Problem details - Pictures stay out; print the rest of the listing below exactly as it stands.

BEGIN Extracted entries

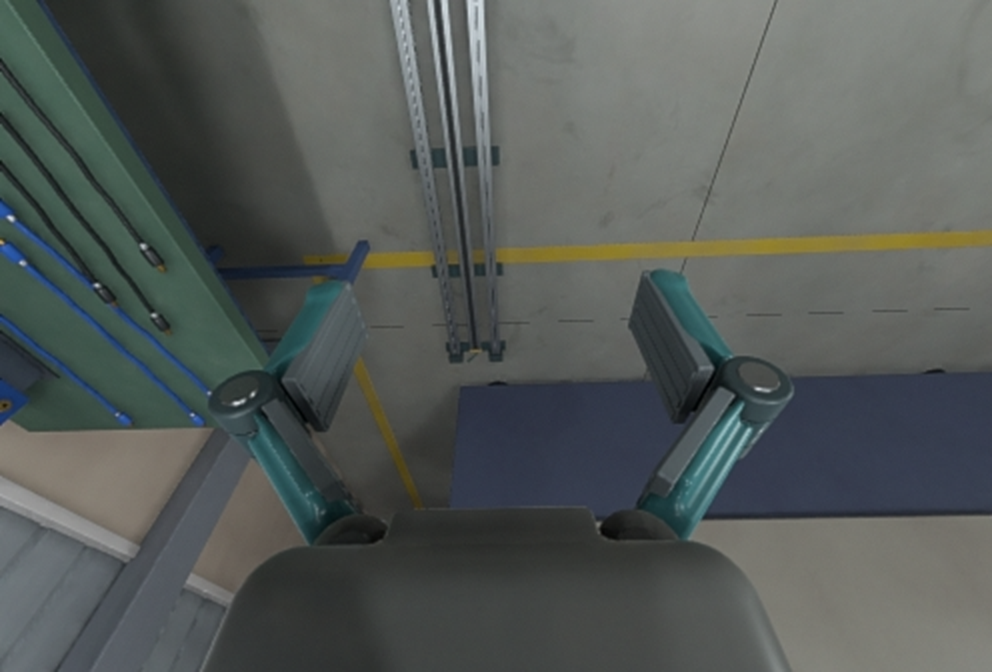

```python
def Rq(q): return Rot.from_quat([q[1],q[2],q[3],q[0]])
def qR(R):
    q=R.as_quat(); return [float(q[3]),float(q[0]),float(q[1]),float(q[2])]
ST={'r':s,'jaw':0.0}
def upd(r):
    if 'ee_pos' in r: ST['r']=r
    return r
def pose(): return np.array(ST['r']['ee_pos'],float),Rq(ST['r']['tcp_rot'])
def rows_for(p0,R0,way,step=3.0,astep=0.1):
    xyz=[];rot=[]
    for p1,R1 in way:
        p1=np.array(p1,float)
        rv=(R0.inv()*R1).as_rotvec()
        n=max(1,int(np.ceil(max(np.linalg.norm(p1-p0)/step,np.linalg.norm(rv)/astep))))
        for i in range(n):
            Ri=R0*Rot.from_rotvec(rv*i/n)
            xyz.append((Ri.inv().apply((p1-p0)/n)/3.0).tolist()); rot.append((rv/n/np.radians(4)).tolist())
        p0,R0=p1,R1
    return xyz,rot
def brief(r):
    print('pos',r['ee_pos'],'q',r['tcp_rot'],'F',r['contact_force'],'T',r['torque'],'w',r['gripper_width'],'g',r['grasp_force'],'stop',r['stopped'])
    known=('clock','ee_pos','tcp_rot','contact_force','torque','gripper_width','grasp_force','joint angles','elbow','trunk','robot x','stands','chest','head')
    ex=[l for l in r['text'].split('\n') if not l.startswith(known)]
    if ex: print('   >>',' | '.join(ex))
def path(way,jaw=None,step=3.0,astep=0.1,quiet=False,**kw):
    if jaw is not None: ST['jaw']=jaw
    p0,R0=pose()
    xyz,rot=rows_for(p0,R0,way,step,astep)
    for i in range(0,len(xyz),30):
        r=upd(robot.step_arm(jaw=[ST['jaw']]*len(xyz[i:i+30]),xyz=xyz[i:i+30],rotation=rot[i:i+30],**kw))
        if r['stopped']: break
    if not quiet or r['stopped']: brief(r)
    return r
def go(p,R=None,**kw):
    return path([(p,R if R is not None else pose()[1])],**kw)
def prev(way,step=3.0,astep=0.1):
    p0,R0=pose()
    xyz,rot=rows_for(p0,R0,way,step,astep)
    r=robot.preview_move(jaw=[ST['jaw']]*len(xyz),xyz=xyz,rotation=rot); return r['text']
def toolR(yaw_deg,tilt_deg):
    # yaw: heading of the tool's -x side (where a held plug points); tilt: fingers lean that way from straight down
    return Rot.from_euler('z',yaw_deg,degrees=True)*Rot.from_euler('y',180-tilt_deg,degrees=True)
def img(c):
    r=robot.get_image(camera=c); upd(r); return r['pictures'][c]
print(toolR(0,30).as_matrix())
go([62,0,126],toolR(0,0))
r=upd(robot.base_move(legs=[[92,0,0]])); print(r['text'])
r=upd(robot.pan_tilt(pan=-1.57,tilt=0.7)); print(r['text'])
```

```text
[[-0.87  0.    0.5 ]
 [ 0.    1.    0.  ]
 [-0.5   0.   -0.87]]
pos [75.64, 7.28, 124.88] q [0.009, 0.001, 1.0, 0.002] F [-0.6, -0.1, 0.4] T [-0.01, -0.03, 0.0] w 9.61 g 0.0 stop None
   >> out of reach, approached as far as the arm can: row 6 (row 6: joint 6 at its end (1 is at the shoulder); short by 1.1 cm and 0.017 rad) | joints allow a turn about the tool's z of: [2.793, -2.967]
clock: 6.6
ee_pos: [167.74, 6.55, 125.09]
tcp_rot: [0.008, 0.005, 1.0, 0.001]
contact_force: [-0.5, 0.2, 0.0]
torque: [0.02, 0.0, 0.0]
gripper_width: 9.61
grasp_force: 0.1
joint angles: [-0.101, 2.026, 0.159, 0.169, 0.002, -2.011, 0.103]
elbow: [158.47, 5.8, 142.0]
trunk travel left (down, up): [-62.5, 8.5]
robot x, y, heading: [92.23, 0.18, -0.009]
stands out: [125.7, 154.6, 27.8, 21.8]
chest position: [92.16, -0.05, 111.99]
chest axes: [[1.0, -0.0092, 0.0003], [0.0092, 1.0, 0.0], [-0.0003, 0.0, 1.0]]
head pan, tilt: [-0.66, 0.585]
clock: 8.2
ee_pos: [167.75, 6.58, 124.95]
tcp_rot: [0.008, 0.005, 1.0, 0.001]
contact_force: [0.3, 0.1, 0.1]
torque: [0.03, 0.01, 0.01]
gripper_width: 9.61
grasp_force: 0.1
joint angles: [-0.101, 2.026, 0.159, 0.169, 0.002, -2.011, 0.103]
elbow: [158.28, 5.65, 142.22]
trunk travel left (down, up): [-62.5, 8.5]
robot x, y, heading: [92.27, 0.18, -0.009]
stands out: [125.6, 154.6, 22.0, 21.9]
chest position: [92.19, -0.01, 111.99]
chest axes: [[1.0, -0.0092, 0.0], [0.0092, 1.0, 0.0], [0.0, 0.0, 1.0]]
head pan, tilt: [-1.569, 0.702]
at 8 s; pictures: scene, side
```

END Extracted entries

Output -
```python
def Rq(q): return Rot.from_quat([q[1],q[2],q[3],q[0]])
def qR(R):
    q=R.as_quat(); return [float(q[3]),float(q[0]),float(q[1]),float(q[2])]
ST={'r':s,'jaw':0.0}
def upd(r):
    if 'ee_pos' in r: ST['r']=r
    return r
def pose(): return np.array(ST['r']['ee_pos'],float),Rq(ST['r']['tcp_rot'])
def rows_for(p0,R0,way,step=3.0,astep=0.1):
    xyz=[];rot=[]
    for p1,R1 in way:
        p1=np.array(p1,float)
        rv=(R0.inv()*R1).as_rotvec()
        n=max(1,int(np.ceil(max(np.linalg.norm(p1-p0)/step,np.linalg.norm(rv)/astep))))
        for i in range(n):
            Ri=R0*Rot.from_rotvec(rv*i/n)
            xyz.append((Ri.inv().apply((p1-p0)/n)/3.0).tolist()); rot.append((rv/n/np.radians(4)).tolist())
        p0,R0=p1,R1
    return xyz,rot
def brief(r):
    print('pos',r['ee_pos'],'q',r['tcp_rot'],'F',r['contact_force'],'T',r['torque'],'w',r['gripper_width'],'g',r['grasp_force'],'stop',r['stopped'])
    known=('clock','ee_pos','tcp_rot','contact_force','torque','gripper_width','grasp_force','joint angles','elbow','trunk','robot x','stands','chest','head')
    ex=[l for l in r['text'].split('\n') if not l.startswith(known)]
    if ex: print('   >>',' | '.join(ex))
def path(way,jaw=None,step=3.0,astep=0.1,quiet=False,**kw):
    if jaw is not None: ST['jaw']=jaw
    p0,R0=pose()
    xyz,rot=rows_for(p0,R0,way,step,astep)
    for i in range(0,len(xyz),30):
        r=upd(robot.step_arm(jaw=[ST['jaw']]*len(xyz[i:i+30]),xyz=xyz[i:i+30],rotation=rot[i:i+30],**kw))
        if r['stopped']: break
    if not quiet or r['stopped']: brief(r)
    return r
def go(p,R=None,**kw):
    return path([(p,R if R is not None else pose()[1])],**kw)
def prev(way,step=3.0,astep=0.1):
    p0,R0=pose()
    xyz,rot=rows_for(p0,R0,way,step,astep)
    r=robot.preview_move(jaw=[ST['jaw']]*len(xyz),xyz=xyz,rotation=rot); return r['text']
def toolR(yaw_deg,tilt_deg):
    # yaw: heading of the tool's -x side (where a held plug points); tilt: fingers lean that way from straight down
    return Rot.from_euler('z',yaw_deg,degrees=True)*Rot.from_euler('y',180-tilt_deg,degrees=True)
def img(c):
    r=robot.get_image(camera=c); upd(r); return r['pictures'][c]
print(toolR(0,30).as_matrix())
go([62,0,126],toolR(0,0))
r=upd(robot.base_move(legs=[[92,0,0]])); print(r['text'])
r=upd(robot.pan_tilt(pan=-1.57,tilt=0.7)); print(r['text'])
```

```text
[[-0.87  0.    0.5 ]
 [ 0.    1.    0.  ]
 [-0.5   0.   -0.87]]
pos [75.64, 7.28, 124.88] q [0.009, 0.001, 1.0, 0.002] F [-0.6, -0.1, 0.4] T [-0.01, -0.03, 0.0] w 9.61 g 0.0 stop None
   >> out of reach, approached as far as the arm can: row 6 (row 6: joint 6 at its end (1 is at the shoulder); short by 1.1 cm and 0.017 rad) | joints allow a turn about the tool's z of: [2.793, -2.967]
clock: 6.6
ee_pos: [167.74, 6.55, 125.09]
tcp_rot: [0.008, 0.005, 1.0, 0.001]
contact_force: [-0.5, 0.2, 0.0]
torque: [0.02, 0.0, 0.0]
gripper_width: 9.61
grasp_force: 0.1
joint angles: [-0.101, 2.026, 0.159, 0.169, 0.002, -2.011, 0.103]
elbow: [158.47, 5.8, 142.0]
trunk travel left (down, up): [-62.5, 8.5]
robot x, y, heading: [92.23, 0.18, -0.009]
stands out: [125.7, 154.6, 27.8, 21.8]
chest position: [92.16, -0.05, 111.99]
chest axes: [[1.0, -0.0092, 0.0003], [0.0092, 1.0, 0.0], [-0.0003, 0.0, 1.0]]
head pan, tilt: [-0.66, 0.585]
clock: 8.2
ee_pos: [167.75, 6.58, 124.95]
tcp_rot: [0.008, 0.005, 1.0, 0.001]
contact_force: [0.3, 0.1, 0.1]
torque: [0.03, 0.01, 0.01]
gripper_width: 9.61
grasp_force: 0.1
joint angles: [-0.101, 2.026, 0.159, 0.169, 0.002, -2.011, 0.103]
elbow: [158.28, 5.65, 142.22]
trunk travel left (down, up): [-62.5, 8.5]
robot x, y, heading: [92.27, 0.18, -0.009]
stands out: [125.6, 154.6, 22.0, 21.9]
chest position: [92.19, -0.01, 111.99]
chest axes: [[1.0, -0.0092, 0.0], [0.0092, 1.0, 0.0], [0.0, 0.0, 1.0]]
head pan, tilt: [-1.569, 0.702]
at 8 s; pictures: scene, side
```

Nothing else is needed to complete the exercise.